Эти руки ничего не боялись, они тянулись ко мне. И даже без перчаток, тряпок и без прочей пленки, которую рекламирует ТВ,   вытирали пыль с моей колючей мебели, готовили суп в моей ржавой кастрюле, подавая его в моей треснутой тарелке, а я ненавидел это все, но ел дырявой ложкой изо дня в день, и мне было вкусно.   
Эти руки мне не мешали, но их лилии камню не нужны.
Сегодня вечером я разбил хрупкую стеклянную зеленую лейку, которая   так была важна для продолжения этой жизни. Руки заплакали и ушли. Я открыл все окна, как было до них. Мне не жалко. Мне не холодно. Мне даже не больно. Лепестки опали с   визгом на хрустальный пол. Стебель со стоном разошелся по швам и рассыпался. Камень опустел и стал еще тверже, покрылся льдом. Я улыбнулся и лег на пол. Стены осуждали меня. Ураган ворвался в комнату и забрал все перчатки, я даже не сопротивлялся, я ими не дорожил, но окно закрыл.   Мне хотелось   веселья, хотелось, чтобы все предметы пели, осколки танцевали. А скомканный кусок грязи внутри всхлипывал и   просил голубого неба, цветов и солнца.

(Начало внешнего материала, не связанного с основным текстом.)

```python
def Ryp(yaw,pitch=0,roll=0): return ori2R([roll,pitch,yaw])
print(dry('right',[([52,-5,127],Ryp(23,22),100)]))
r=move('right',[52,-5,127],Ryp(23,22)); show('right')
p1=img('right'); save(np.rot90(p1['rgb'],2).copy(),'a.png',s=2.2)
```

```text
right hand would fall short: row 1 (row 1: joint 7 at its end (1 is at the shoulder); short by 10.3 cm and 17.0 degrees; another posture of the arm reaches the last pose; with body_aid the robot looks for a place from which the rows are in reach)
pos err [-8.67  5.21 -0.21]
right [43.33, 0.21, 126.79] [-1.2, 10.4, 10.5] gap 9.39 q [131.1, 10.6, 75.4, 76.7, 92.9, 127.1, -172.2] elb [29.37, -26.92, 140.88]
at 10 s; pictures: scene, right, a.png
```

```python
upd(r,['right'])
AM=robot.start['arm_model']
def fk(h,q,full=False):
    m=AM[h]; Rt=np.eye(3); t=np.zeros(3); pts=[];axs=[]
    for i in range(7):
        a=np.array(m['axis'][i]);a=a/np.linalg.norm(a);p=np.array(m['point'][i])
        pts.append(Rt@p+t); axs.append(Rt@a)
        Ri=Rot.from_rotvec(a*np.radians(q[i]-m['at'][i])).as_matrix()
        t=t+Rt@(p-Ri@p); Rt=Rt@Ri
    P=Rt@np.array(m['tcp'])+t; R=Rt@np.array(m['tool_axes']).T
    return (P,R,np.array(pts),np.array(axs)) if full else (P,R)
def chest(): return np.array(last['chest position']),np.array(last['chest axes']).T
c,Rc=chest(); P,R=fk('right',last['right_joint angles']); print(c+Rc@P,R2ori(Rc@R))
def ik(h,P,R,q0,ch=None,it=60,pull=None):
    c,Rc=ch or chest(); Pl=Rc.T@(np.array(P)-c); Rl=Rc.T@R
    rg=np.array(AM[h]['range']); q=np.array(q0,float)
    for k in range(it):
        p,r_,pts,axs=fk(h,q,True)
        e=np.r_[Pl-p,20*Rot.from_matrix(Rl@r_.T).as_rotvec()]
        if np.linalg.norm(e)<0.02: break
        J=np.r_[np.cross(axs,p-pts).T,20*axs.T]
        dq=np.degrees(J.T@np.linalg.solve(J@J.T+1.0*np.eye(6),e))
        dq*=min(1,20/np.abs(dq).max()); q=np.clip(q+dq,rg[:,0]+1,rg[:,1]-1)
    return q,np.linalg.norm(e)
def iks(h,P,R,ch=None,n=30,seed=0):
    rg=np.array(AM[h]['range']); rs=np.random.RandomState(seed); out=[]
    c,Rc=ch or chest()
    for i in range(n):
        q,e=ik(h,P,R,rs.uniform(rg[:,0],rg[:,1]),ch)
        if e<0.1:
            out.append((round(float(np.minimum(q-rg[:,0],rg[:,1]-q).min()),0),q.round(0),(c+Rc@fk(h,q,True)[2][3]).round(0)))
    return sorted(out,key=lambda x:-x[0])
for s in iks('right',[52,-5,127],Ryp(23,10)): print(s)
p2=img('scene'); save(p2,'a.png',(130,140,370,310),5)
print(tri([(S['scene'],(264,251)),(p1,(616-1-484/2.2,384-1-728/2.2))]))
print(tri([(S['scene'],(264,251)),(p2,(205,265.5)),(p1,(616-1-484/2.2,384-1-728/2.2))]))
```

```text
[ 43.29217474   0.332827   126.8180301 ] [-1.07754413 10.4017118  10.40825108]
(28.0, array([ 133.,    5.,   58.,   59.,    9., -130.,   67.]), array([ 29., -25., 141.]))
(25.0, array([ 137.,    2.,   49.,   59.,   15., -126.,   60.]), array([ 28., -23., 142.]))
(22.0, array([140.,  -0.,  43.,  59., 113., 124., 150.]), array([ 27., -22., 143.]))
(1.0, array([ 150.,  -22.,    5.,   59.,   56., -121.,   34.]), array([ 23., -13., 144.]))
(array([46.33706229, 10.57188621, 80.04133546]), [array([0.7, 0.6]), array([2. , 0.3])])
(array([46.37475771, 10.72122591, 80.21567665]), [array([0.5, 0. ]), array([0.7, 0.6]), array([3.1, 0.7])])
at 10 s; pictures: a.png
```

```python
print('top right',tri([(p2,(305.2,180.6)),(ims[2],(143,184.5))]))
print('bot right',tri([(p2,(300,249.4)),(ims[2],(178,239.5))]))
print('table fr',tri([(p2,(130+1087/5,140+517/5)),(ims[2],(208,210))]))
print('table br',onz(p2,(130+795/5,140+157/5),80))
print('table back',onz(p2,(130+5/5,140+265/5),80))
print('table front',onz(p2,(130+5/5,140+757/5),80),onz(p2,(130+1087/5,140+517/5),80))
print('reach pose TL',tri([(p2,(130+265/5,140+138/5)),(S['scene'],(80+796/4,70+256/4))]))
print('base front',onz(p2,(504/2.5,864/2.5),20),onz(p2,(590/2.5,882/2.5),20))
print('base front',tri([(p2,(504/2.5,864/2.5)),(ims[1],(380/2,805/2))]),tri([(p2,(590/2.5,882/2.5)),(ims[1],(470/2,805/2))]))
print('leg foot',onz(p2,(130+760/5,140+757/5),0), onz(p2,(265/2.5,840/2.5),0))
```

Его отчаянное нытье прервал звонок в дверь. Я нехотя поплелся к входу. Вгляделся в глазок и увидел вместо лестничной площадки целое поле травы.   Такой насыщенной, усыпанной, словно каплями крови, маками. Она притягивала. Звала. Я открыл дверь и сел на нее.   Этот запах, этот шелест, дотрагивающийся до моего лица, это все так прекрасно, так сладко. Вот только небо темно-синее, и солнца нет. А люди есть. Слышу их смех. Я так хотел его услышать. Подхожу ближе, вижу, как они едят траву.
Вот парень. Обычный парень. Его голубые глаза сочетаются с цветом неба, что осталось за дверью. Это так красиво. Но в них нет жизни. Юношу предали друзья, подруги, остался   только пес. Собака худеет и ждет, когда они, наконец, вернутся домой и побегут по дорожкам нового стадиона вместе.   А парень сидит на траве и ест ее. Он смеется. И так целый день.
А вот дама с ребенком.   Ее желтый цвет платья похож на солнце, что тоже осталось за дверью. Она потеряла работу. Плачет и сидит на траве. А у голодного ребенка краснеют глаза, подобно макам, он чихает, капризничает и хочет, чтобы мама обратила внимание, взяла за ручку и повела домой, где тепло и уют. Женщина же ест траву, смеется. И так целый день.
Как же я давно не слышал смех! Я сорвал травинку и уже поднес ее к губам, как вдруг ударила молния. Пошел летний дождь. Пес завыл. Ребенок заплакал. Трава намокла, утратила свой особый аромат, наверное, стала невкусной. Парень выплюнул ее, его глаза сияли, он достал из рюкзака кроссовки и потянул пса за собой. Женщина сняла с себя кофту, накинула на ребенка, обняла его и зашептала на бегу: «Тихо, тихо, не плачь, скоро будем дома».
Я выбросил со злостью траву и побрел домой. Мне было не смешно. Внутри мой камень становился мягким, словно пластилин. Войдя в квартиру, я почувствовал сильную боль, закружилась голова. На полу   больше не было осколков, я начал ощущать, как они колются внутри. Лед, который покрывал контур моих представлений о жизни начал таять, царапать, обжигать тело и больше не мог защитить мой булыжник.   Я упал на кровать и заплакал, как ребенок, я завыл в темноте, как брошенный пес. Что-то горячее и соленное, резало мои щеки. Было душно, двери и окна заперты. Но потолок. Он растворился. Я увидел звезды. Свежесть ночи заполнила мои легкие, я вдохнул ее, такую чистую. Я улыбнулся, когда ощутил на своих плечах заботливые любимые руки. Мой камень внутри начал биться.